Вскоре всадник, стряхивая воду с намокшего плаща, услышал шаги привратника, — он шел по двору, громко окликая собаку, чтобы та замолчала.
— Да благословят тебя боги, добрый Гермоген!.. Я — Метробий; только что прибыл из Кум…
— С приездом!
— Я весь мокрый, словно рыба… Юпитер, властитель дождей, желая позабавиться, показал мне, как много у него запасено воды в хлябях небесных… Позови кого-нибудь из рабов Эвтибиды и прикажи ему отвести мою бедную лошадь в конюшню на соседний постоялый двор, пусть ее там поставят в стойло и зададут овса.

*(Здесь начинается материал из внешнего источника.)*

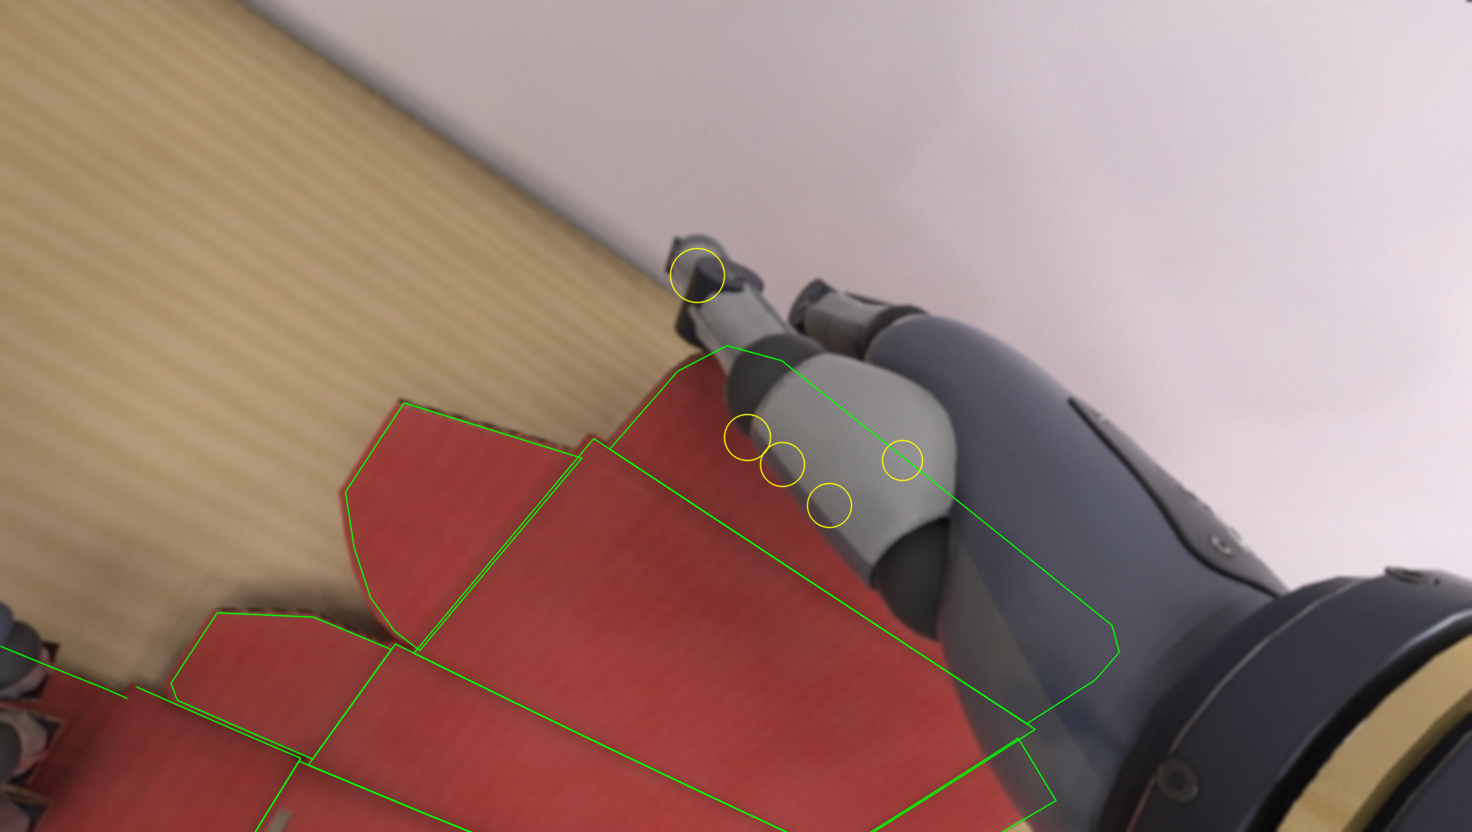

Привратник, взяв лошадь под уздцы, громко щелкнул пальцами, — так вызывали рабов, — и сказал Метробию:
— Входи, входи, Метробий! С расположением дома ты знаком. Возле галереи ты найдешь Аспазию, рабыню госпожи; она доложит о тебе. О лошади я позабочусь; все, что ты приказал, будет сделано.
Метробий стал осторожно спускаться по ступенькам у входной двери, стараясь не поскользнуться, так как это было бы плохим предзнаменованием, вошел в переднюю и при свете бронзового светильника, спускавшегося с потолка, прочел на мозаичном полу выложенные там, по обычаю, Salve (привет); как только гость делал несколько шагов, это слово повторял попугай в клетке, висевшей на стене.
Миновав переднюю и атрий, Метробий вошел в коридор галереи, там он увидел Аспазию и приказал ей доложить о своем приезде Эвтибиде.
Рабыня сначала была в нерешительности и колебалась, но актер настаивал. Аспазия боялась, что госпожа накричит на нее и прибьет, если она не доложит о Метробии, с другой же стороны, бедняжка опасалась, как бы Эвтибида не разгневалась, что ее побеспокоили. Наконец она все же решилась доложить госпоже о приезде Метробия.
А в это время, удобно усевшись на мягком красивом диване в своем зимнем конклаве, где стояла изящная мебель, где было тепло от топившихся печей и чудесно пахло благовониями, куртизанка была поглощена выслушиванием любовных признаний юноши, сидевшего у ее ног. Дерзкой рукой Эвтибида перебирала его мягкие и густые черные кудри, а он смотрел на нее страстным взором и пылкими поэтическими словами говорил ей о своей любви и нежности.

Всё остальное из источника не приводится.